Mais lorsqu’ils ont examiné les données par race, ils ont constaté que les femmes noires ne bénéficiaient pas de ce traitement en temps opportun. Une explication possible est que beaucoup d’entre nous partent du principe que les femmes noires souffrent toujours d’hypertension et que nous ne prenons donc pas la situation au sérieux lorsque nous la constatons. Nous disons : « Oh, c’était seulement 150, 160. Elle est noire. Attendons. » Et puis, la patiente se retrouve aux soins intensifs en train de convulser à cause de nos propres préjugés. C’est pourquoi il est si important de recueillir et d’analyser les données sur la race et l’ethnicité jusqu’à ce que nous cessions de voir des différences selon la race et l’ethnicité. Si vous ne le faites pas, vous ne savez pas avec certitude que vous fournissez de meilleurs soins [à tous les patients].

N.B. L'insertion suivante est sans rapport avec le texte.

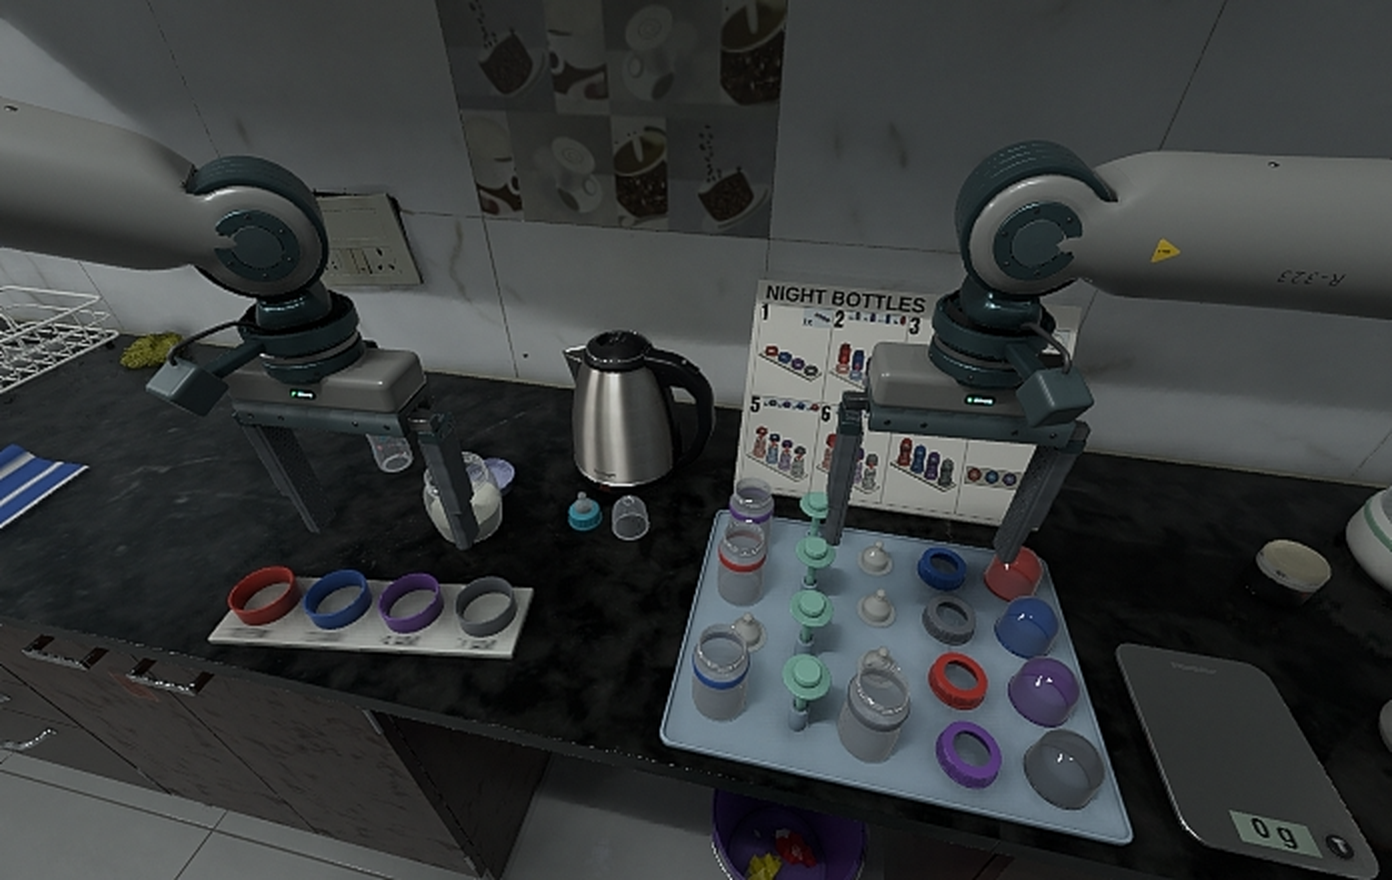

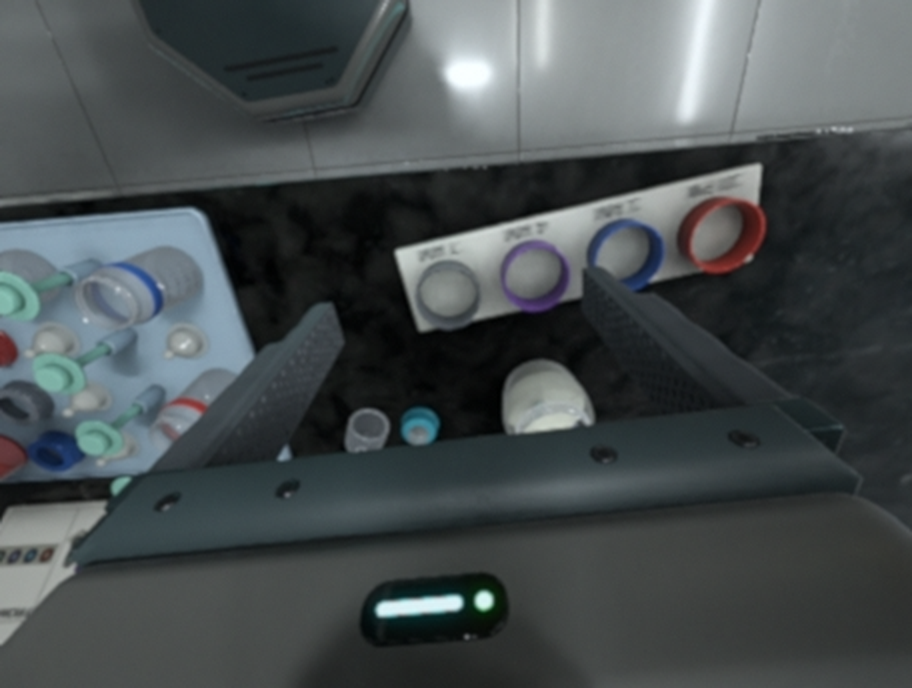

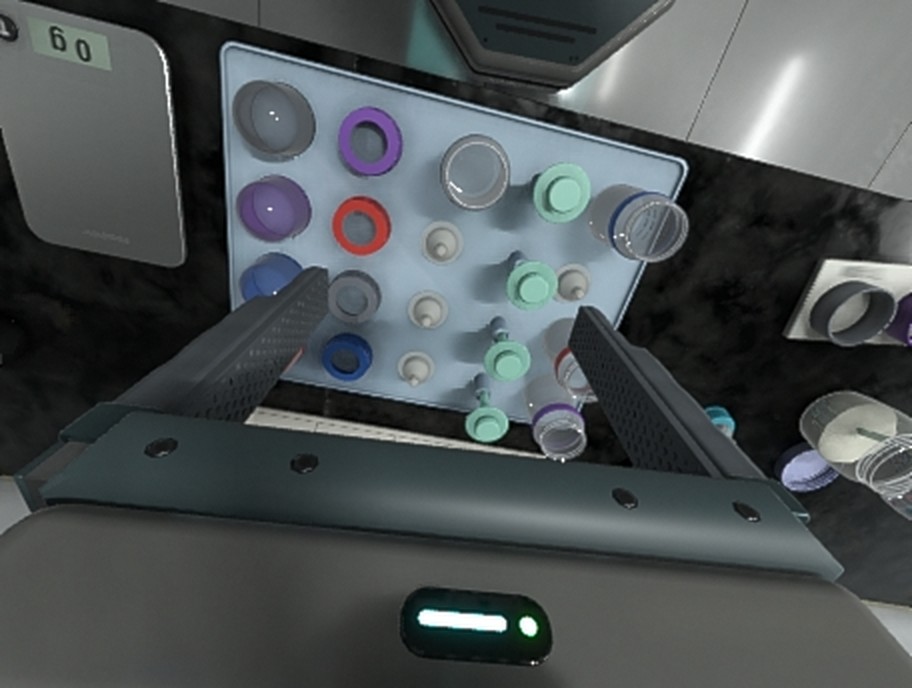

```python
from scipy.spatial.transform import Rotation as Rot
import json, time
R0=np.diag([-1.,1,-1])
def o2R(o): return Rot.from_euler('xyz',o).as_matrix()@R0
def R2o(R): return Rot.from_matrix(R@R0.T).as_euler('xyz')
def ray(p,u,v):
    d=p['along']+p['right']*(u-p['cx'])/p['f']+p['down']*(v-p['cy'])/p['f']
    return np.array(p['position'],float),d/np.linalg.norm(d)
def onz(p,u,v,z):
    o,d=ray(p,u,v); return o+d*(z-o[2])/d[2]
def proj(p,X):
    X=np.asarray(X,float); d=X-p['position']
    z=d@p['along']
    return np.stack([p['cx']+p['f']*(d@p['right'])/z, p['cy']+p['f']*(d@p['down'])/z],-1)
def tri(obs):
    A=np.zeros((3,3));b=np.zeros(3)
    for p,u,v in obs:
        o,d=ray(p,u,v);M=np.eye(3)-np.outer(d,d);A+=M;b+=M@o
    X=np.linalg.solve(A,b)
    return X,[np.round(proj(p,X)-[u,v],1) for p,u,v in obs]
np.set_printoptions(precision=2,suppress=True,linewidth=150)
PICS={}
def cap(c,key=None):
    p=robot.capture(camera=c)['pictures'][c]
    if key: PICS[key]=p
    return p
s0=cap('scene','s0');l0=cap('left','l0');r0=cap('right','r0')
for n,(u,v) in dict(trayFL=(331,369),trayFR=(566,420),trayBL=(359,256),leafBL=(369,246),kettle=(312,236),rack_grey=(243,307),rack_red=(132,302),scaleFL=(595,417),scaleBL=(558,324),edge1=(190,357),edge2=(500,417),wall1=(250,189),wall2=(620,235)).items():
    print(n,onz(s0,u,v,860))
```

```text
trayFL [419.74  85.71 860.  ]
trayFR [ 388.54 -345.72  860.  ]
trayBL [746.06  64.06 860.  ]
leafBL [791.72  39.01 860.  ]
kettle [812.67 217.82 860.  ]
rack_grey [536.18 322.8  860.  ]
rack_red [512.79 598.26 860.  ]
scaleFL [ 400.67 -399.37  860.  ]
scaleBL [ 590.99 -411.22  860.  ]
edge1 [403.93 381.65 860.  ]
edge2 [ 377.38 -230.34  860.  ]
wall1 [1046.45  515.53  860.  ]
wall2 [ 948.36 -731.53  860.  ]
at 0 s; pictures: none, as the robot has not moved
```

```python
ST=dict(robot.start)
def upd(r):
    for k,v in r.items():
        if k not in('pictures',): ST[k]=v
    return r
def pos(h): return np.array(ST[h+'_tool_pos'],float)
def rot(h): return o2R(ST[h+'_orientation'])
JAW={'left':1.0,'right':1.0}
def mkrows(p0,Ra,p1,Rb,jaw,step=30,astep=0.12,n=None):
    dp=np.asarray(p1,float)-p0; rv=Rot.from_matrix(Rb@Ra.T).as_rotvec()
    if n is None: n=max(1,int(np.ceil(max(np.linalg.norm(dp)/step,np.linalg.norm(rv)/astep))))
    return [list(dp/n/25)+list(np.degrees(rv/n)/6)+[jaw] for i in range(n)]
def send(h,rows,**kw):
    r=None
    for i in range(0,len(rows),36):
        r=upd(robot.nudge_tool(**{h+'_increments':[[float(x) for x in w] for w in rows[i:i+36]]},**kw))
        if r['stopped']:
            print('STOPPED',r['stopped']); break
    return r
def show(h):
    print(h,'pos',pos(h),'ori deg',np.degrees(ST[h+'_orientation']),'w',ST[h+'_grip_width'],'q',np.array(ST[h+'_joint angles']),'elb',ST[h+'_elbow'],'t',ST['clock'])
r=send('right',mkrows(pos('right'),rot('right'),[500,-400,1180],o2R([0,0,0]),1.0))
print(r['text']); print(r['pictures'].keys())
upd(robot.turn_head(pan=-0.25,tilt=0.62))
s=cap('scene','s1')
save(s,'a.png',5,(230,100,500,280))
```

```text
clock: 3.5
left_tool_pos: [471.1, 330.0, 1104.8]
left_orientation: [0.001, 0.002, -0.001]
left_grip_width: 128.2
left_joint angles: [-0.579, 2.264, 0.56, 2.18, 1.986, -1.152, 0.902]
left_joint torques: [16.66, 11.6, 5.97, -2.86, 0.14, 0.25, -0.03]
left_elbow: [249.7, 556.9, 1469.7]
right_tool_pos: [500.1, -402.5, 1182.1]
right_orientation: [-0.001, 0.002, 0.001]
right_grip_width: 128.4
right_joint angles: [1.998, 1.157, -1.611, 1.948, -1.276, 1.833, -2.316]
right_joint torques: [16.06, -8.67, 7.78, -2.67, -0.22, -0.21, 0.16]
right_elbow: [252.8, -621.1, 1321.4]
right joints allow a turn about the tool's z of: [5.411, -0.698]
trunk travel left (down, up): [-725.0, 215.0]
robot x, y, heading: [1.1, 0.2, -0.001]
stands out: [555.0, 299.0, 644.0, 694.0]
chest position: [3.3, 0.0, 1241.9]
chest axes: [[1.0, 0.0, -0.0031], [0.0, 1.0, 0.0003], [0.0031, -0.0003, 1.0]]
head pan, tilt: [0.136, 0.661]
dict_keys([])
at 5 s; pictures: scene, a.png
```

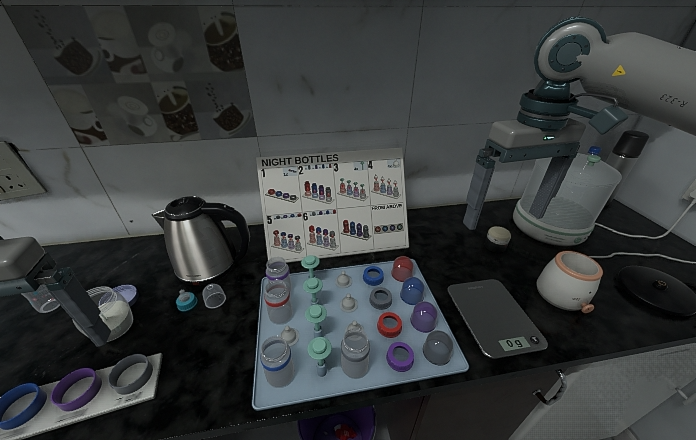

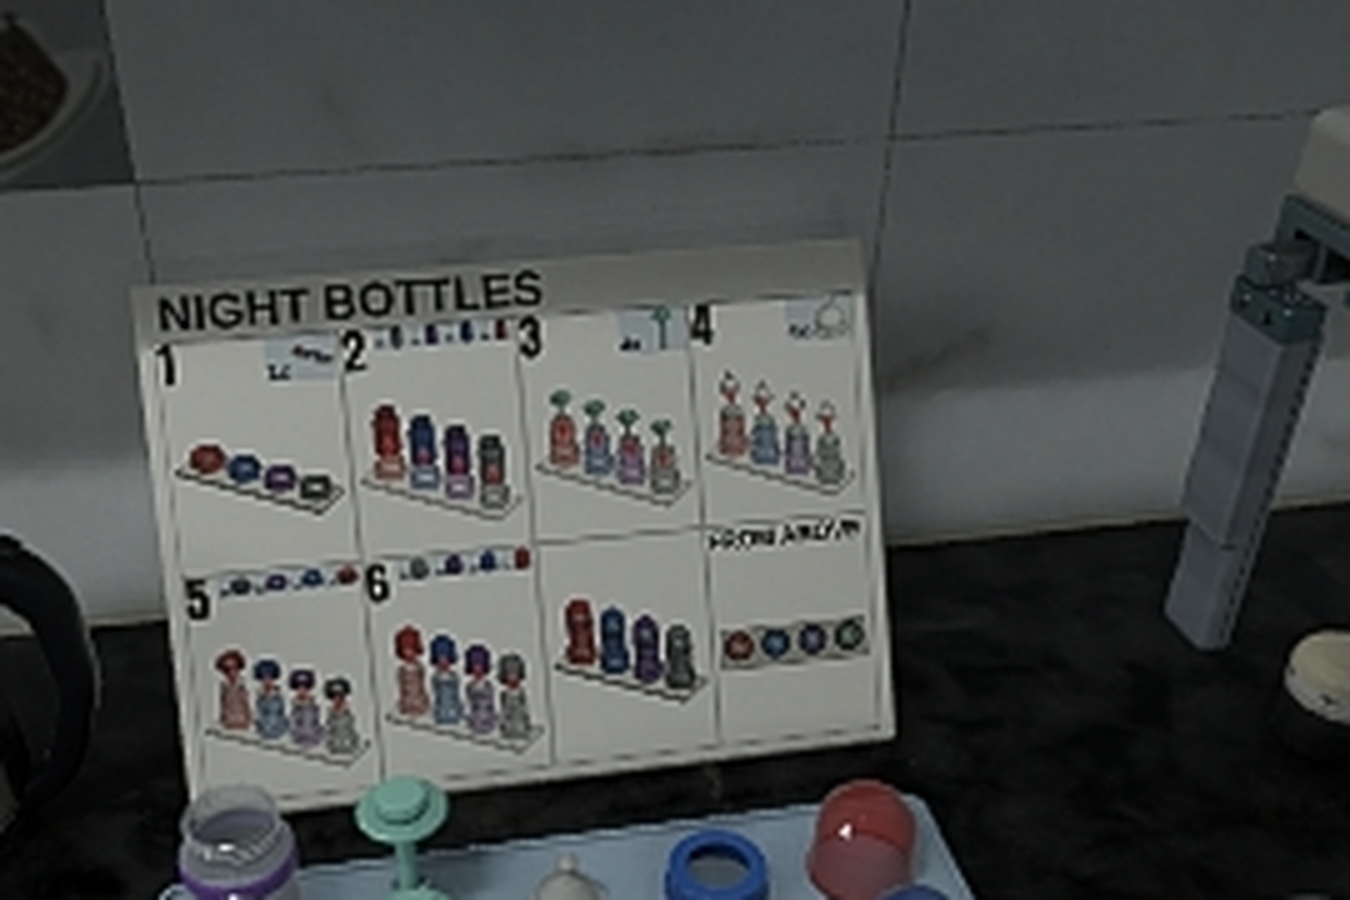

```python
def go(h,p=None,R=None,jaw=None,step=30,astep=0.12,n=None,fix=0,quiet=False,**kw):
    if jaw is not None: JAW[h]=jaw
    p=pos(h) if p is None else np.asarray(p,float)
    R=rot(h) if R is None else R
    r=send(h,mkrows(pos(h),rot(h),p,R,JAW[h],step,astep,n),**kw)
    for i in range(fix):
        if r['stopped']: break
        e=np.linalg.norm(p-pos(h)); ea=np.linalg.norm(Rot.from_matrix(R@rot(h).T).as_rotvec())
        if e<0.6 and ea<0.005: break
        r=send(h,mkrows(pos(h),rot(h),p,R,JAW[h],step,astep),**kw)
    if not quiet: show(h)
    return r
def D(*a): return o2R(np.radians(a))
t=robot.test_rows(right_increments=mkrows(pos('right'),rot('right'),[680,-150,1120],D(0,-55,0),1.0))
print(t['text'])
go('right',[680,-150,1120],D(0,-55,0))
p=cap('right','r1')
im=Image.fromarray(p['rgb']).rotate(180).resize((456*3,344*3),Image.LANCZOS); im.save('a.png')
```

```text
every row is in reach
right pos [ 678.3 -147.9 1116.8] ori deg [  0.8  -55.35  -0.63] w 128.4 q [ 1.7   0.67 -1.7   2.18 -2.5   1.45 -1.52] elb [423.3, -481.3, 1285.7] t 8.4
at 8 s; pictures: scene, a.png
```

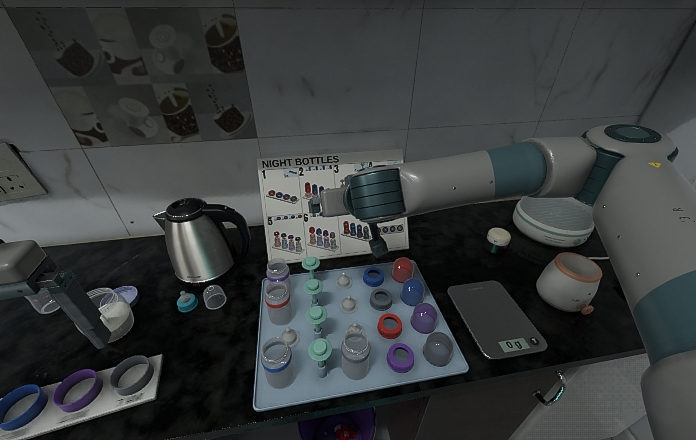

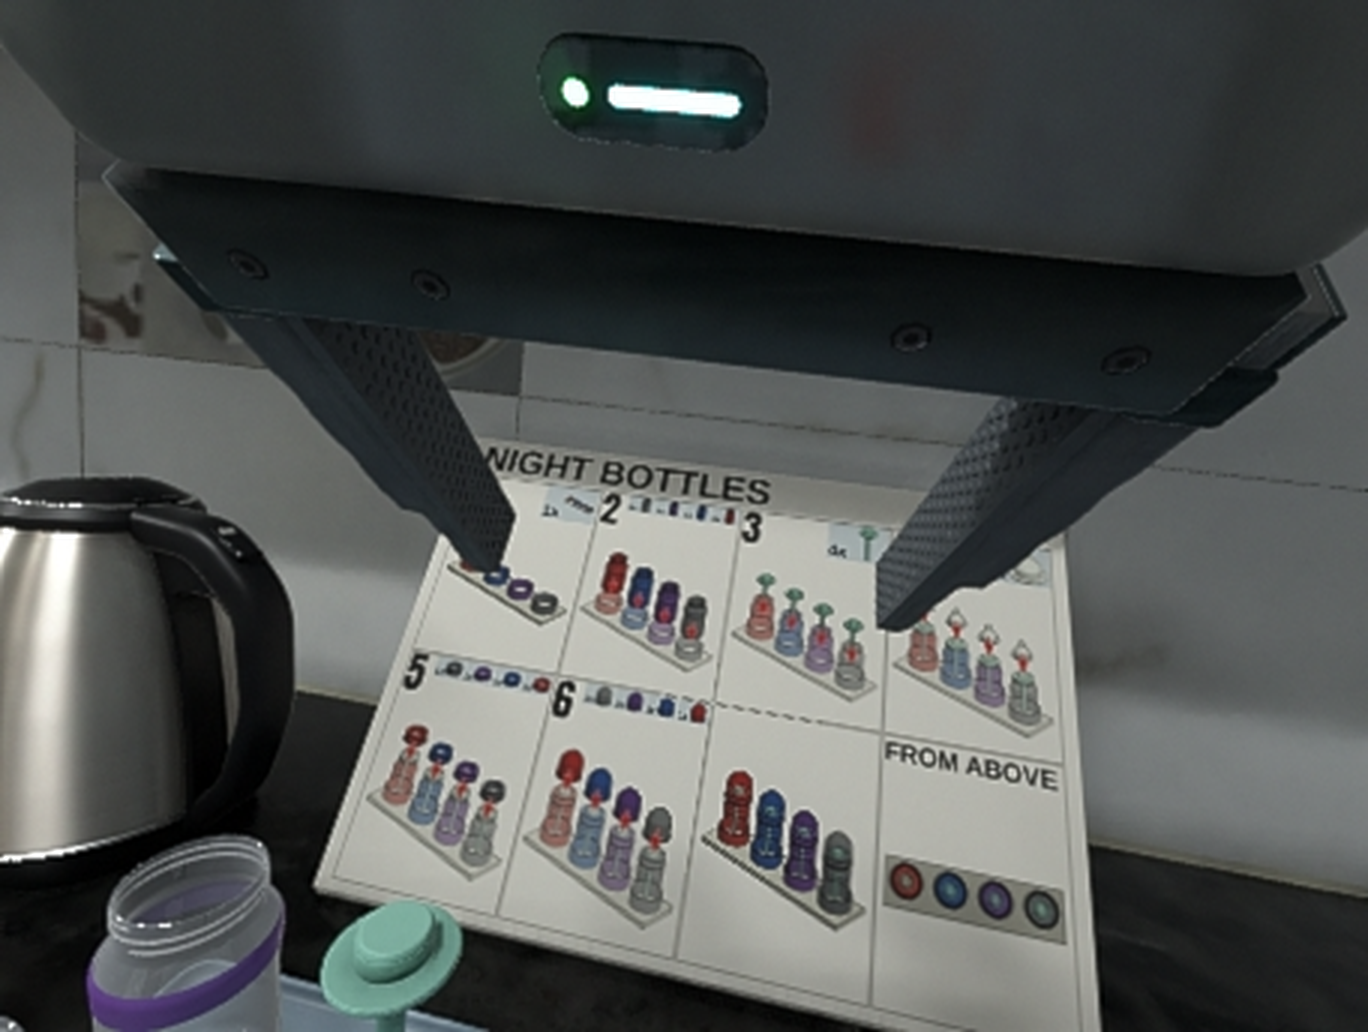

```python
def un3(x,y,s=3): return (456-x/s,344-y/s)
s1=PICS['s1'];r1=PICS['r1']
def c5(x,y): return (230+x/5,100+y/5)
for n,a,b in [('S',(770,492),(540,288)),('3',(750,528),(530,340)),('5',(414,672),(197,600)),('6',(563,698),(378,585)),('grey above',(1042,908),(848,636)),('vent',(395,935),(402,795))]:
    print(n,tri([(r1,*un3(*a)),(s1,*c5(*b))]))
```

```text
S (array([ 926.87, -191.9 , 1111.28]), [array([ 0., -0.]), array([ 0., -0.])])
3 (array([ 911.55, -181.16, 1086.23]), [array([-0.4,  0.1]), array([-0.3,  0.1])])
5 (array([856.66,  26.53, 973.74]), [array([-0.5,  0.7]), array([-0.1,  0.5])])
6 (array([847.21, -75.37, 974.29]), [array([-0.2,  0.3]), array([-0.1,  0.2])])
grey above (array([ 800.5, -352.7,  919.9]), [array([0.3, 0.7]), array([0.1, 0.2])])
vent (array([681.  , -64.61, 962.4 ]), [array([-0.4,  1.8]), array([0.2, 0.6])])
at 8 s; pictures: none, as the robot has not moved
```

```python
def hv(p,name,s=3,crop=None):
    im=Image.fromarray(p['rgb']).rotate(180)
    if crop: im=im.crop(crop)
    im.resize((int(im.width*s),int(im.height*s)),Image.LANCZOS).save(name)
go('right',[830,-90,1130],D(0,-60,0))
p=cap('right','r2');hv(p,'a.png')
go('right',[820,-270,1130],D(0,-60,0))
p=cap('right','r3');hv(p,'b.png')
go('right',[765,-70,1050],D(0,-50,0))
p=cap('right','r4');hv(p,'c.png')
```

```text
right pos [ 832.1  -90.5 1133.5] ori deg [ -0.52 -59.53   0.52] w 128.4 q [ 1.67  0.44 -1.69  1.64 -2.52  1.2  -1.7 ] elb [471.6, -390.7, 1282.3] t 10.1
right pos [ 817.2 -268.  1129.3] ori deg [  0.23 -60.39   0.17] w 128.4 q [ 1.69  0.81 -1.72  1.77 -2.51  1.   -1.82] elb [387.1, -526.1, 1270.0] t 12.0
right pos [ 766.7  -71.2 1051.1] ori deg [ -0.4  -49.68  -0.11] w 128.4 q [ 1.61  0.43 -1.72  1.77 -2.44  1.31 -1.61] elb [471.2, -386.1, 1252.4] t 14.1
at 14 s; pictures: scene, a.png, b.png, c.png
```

Si vous n’allez pas plus loin, si vous n’êtes pas prêt à rechercher les inégalités en matière de soins, vous allez supposer que tout va bien alors que ce n’est pas le cas. Nous avons tous des angles morts. Nous devons être prêts à les identifier et à faire quelque chose pour y remédier.
Note de l'éditeur : Cette interview a été modifiée pour des raisons de longueur et de clarté et a été mise à jour le 9 avril 2020.